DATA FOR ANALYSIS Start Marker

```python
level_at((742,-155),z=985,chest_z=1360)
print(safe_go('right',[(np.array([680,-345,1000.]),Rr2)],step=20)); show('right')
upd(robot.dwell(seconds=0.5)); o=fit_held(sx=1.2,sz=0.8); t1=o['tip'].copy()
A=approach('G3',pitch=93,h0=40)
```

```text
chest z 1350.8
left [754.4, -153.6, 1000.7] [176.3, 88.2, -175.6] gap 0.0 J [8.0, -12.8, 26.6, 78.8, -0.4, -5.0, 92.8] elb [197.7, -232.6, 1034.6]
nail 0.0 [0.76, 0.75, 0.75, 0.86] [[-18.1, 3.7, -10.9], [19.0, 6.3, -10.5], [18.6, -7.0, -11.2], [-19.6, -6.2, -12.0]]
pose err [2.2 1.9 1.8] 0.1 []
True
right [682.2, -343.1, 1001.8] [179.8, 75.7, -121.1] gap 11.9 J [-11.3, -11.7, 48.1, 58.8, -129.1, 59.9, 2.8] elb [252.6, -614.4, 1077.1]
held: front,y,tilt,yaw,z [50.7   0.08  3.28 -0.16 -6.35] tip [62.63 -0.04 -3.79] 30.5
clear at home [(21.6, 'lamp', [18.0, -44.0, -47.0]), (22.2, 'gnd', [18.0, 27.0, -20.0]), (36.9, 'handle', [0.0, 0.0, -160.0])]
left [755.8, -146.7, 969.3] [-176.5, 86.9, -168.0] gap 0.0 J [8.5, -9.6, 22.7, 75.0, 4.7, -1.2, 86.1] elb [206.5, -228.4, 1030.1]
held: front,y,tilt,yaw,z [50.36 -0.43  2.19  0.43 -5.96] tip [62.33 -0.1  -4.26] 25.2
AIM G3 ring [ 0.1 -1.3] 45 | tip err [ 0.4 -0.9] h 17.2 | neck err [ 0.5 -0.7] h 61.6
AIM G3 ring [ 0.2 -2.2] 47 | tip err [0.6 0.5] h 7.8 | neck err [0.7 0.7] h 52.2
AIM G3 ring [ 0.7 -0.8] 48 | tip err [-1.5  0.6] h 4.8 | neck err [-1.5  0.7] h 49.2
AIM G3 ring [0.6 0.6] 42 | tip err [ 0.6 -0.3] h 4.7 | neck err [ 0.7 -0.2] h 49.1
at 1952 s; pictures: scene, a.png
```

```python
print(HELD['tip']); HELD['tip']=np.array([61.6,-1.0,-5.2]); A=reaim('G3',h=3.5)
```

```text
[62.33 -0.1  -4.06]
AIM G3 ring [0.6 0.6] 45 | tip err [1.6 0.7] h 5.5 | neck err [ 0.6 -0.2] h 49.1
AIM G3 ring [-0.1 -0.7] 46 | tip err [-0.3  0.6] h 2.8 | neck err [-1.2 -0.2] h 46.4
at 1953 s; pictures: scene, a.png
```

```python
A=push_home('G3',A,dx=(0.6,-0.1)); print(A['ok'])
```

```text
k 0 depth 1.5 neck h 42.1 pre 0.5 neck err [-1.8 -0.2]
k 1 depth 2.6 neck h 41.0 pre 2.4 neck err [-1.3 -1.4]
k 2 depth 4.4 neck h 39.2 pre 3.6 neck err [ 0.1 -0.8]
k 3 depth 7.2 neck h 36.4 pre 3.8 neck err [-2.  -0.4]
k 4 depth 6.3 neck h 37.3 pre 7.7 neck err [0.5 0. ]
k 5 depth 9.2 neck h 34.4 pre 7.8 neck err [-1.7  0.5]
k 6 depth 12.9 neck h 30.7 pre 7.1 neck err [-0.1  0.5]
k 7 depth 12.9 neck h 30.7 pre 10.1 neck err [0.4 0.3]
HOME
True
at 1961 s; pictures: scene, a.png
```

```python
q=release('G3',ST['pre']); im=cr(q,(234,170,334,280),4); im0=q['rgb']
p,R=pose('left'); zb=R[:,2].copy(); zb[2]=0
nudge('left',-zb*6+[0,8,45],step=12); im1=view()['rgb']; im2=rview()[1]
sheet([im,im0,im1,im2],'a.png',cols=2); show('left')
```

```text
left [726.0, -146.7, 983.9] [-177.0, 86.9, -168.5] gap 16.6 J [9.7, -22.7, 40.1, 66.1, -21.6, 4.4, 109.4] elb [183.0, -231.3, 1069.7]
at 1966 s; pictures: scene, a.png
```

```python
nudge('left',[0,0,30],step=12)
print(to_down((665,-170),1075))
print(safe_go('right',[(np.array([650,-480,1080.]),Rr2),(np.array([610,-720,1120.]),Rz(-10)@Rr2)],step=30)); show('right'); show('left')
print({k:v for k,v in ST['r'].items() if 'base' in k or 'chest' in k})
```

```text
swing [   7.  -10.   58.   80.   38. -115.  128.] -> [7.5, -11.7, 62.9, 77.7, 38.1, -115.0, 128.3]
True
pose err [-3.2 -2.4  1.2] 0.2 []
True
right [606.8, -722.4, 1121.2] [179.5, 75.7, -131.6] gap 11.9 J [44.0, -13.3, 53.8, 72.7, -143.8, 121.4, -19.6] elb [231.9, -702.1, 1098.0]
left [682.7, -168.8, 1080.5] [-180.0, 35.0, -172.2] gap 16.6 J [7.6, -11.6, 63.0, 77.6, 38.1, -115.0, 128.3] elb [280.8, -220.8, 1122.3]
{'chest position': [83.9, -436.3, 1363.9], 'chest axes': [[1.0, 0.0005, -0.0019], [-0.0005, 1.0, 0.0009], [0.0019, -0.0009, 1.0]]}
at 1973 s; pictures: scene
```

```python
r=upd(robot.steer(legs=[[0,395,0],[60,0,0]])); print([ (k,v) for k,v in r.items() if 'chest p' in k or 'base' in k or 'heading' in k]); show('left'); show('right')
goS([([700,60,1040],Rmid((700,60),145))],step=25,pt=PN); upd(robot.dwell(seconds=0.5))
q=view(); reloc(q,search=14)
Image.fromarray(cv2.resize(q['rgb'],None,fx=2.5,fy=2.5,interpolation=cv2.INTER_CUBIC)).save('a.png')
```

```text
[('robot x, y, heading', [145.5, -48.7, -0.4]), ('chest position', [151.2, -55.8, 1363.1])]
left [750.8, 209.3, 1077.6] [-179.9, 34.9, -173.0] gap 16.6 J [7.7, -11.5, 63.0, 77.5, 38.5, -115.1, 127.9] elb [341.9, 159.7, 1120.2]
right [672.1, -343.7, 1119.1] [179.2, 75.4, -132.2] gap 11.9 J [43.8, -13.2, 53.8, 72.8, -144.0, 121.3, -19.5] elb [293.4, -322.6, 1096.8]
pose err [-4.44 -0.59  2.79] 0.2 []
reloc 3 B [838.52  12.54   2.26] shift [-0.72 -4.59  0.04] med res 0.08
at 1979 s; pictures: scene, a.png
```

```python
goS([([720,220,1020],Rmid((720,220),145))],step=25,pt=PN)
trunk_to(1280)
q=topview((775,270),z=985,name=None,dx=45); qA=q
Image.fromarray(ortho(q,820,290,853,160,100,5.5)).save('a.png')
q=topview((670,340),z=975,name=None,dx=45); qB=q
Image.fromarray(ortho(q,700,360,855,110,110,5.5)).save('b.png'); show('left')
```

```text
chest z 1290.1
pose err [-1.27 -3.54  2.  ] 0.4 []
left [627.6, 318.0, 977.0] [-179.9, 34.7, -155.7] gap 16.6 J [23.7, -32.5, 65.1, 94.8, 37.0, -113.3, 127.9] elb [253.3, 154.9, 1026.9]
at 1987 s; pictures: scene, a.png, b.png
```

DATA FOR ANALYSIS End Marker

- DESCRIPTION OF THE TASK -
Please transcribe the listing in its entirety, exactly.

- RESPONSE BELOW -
```python
level_at((742,-155),z=985,chest_z=1360)
print(safe_go('right',[(np.array([680,-345,1000.]),Rr2)],step=20)); show('right')
upd(robot.dwell(seconds=0.5)); o=fit_held(sx=1.2,sz=0.8); t1=o['tip'].copy()
A=approach('G3',pitch=93,h0=40)
```

```text
chest z 1350.8
left [754.4, -153.6, 1000.7] [176.3, 88.2, -175.6] gap 0.0 J [8.0, -12.8, 26.6, 78.8, -0.4, -5.0, 92.8] elb [197.7, -232.6, 1034.6]
nail 0.0 [0.76, 0.75, 0.75, 0.86] [[-18.1, 3.7, -10.9], [19.0, 6.3, -10.5], [18.6, -7.0, -11.2], [-19.6, -6.2, -12.0]]
pose err [2.2 1.9 1.8] 0.1 []
True
right [682.2, -343.1, 1001.8] [179.8, 75.7, -121.1] gap 11.9 J [-11.3, -11.7, 48.1, 58.8, -129.1, 59.9, 2.8] elb [252.6, -614.4, 1077.1]
held: front,y,tilt,yaw,z [50.7   0.08  3.28 -0.16 -6.35] tip [62.63 -0.04 -3.79] 30.5
clear at home [(21.6, 'lamp', [18.0, -44.0, -47.0]), (22.2, 'gnd', [18.0, 27.0, -20.0]), (36.9, 'handle', [0.0, 0.0, -160.0])]
left [755.8, -146.7, 969.3] [-176.5, 86.9, -168.0] gap 0.0 J [8.5, -9.6, 22.7, 75.0, 4.7, -1.2, 86.1] elb [206.5, -228.4, 1030.1]
held: front,y,tilt,yaw,z [50.36 -0.43  2.19  0.43 -5.96] tip [62.33 -0.1  -4.26] 25.2
AIM G3 ring [ 0.1 -1.3] 45 | tip err [ 0.4 -0.9] h 17.2 | neck err [ 0.5 -0.7] h 61.6
AIM G3 ring [ 0.2 -2.2] 47 | tip err [0.6 0.5] h 7.8 | neck err [0.7 0.7] h 52.2
AIM G3 ring [ 0.7 -0.8] 48 | tip err [-1.5  0.6] h 4.8 | neck err [-1.5  0.7] h 49.2
AIM G3 ring [0.6 0.6] 42 | tip err [ 0.6 -0.3] h 4.7 | neck err [ 0.7 -0.2] h 49.1
at 1952 s; pictures: scene, a.png
```

```python
print(HELD['tip']); HELD['tip']=np.array([61.6,-1.0,-5.2]); A=reaim('G3',h=3.5)
```

```text
[62.33 -0.1  -4.06]
AIM G3 ring [0.6 0.6] 45 | tip err [1.6 0.7] h 5.5 | neck err [ 0.6 -0.2] h 49.1
AIM G3 ring [-0.1 -0.7] 46 | tip err [-0.3  0.6] h 2.8 | neck err [-1.2 -0.2] h 46.4
at 1953 s; pictures: scene, a.png
```

```python
A=push_home('G3',A,dx=(0.6,-0.1)); print(A['ok'])
```

```text
k 0 depth 1.5 neck h 42.1 pre 0.5 neck err [-1.8 -0.2]
k 1 depth 2.6 neck h 41.0 pre 2.4 neck err [-1.3 -1.4]
k 2 depth 4.4 neck h 39.2 pre 3.6 neck err [ 0.1 -0.8]
k 3 depth 7.2 neck h 36.4 pre 3.8 neck err [-2.  -0.4]
k 4 depth 6.3 neck h 37.3 pre 7.7 neck err [0.5 0. ]
k 5 depth 9.2 neck h 34.4 pre 7.8 neck err [-1.7  0.5]
k 6 depth 12.9 neck h 30.7 pre 7.1 neck err [-0.1  0.5]
k 7 depth 12.9 neck h 30.7 pre 10.1 neck err [0.4 0.3]
HOME
True
at 1961 s; pictures: scene, a.png
```

```python
q=release('G3',ST['pre']); im=cr(q,(234,170,334,280),4); im0=q['rgb']
p,R=pose('left'); zb=R[:,2].copy(); zb[2]=0
nudge('left',-zb*6+[0,8,45],step=12); im1=view()['rgb']; im2=rview()[1]
sheet([im,im0,im1,im2],'a.png',cols=2); show('left')
```

```text
left [726.0, -146.7, 983.9] [-177.0, 86.9, -168.5] gap 16.6 J [9.7, -22.7, 40.1, 66.1, -21.6, 4.4, 109.4] elb [183.0, -231.3, 1069.7]
at 1966 s; pictures: scene, a.png
```

```python
nudge('left',[0,0,30],step=12)
print(to_down((665,-170),1075))
print(safe_go('right',[(np.array([650,-480,1080.]),Rr2),(np.array([610,-720,1120.]),Rz(-10)@Rr2)],step=30)); show('right'); show('left')
print({k:v for k,v in ST['r'].items() if 'base' in k or 'chest' in k})
```

```text
swing [   7.  -10.   58.   80.   38. -115.  128.] -> [7.5, -11.7, 62.9, 77.7, 38.1, -115.0, 128.3]
True
pose err [-3.2 -2.4  1.2] 0.2 []
True
right [606.8, -722.4, 1121.2] [179.5, 75.7, -131.6] gap 11.9 J [44.0, -13.3, 53.8, 72.7, -143.8, 121.4, -19.6] elb [231.9, -702.1, 1098.0]
left [682.7, -168.8, 1080.5] [-180.0, 35.0, -172.2] gap 16.6 J [7.6, -11.6, 63.0, 77.6, 38.1, -115.0, 128.3] elb [280.8, -220.8, 1122.3]
{'chest position': [83.9, -436.3, 1363.9], 'chest axes': [[1.0, 0.0005, -0.0019], [-0.0005, 1.0, 0.0009], [0.0019, -0.0009, 1.0]]}
at 1973 s; pictures: scene
```

```python
r=upd(robot.steer(legs=[[0,395,0],[60,0,0]])); print([ (k,v) for k,v in r.items() if 'chest p' in k or 'base' in k or 'heading' in k]); show('left'); show('right')
goS([([700,60,1040],Rmid((700,60),145))],step=25,pt=PN); upd(robot.dwell(seconds=0.5))
q=view(); reloc(q,search=14)
Image.fromarray(cv2.resize(q['rgb'],None,fx=2.5,fy=2.5,interpolation=cv2.INTER_CUBIC)).save('a.png')
```

```text
[('robot x, y, heading', [145.5, -48.7, -0.4]), ('chest position', [151.2, -55.8, 1363.1])]
left [750.8, 209.3, 1077.6] [-179.9, 34.9, -173.0] gap 16.6 J [7.7, -11.5, 63.0, 77.5, 38.5, -115.1, 127.9] elb [341.9, 159.7, 1120.2]
right [672.1, -343.7, 1119.1] [179.2, 75.4, -132.2] gap 11.9 J [43.8, -13.2, 53.8, 72.8, -144.0, 121.3, -19.5] elb [293.4, -322.6, 1096.8]
pose err [-4.44 -0.59  2.79] 0.2 []
reloc 3 B [838.52  12.54   2.26] shift [-0.72 -4.59  0.04] med res 0.08
at 1979 s; pictures: scene, a.png
```

```python
goS([([720,220,1020],Rmid((720,220),145))],step=25,pt=PN)
trunk_to(1280)
q=topview((775,270),z=985,name=None,dx=45); qA=q
Image.fromarray(ortho(q,820,290,853,160,100,5.5)).save('a.png')
q=topview((670,340),z=975,name=None,dx=45); qB=q
Image.fromarray(ortho(q,700,360,855,110,110,5.5)).save('b.png'); show('left')
```

```text
chest z 1290.1
pose err [-1.27 -3.54  2.  ] 0.4 []
left [627.6, 318.0, 977.0] [-179.9, 34.7, -155.7] gap 16.6 J [23.7, -32.5, 65.1, 94.8, 37.0, -113.3, 127.9] elb [253.3, 154.9, 1026.9]
at 1987 s; pictures: scene, a.png, b.png
```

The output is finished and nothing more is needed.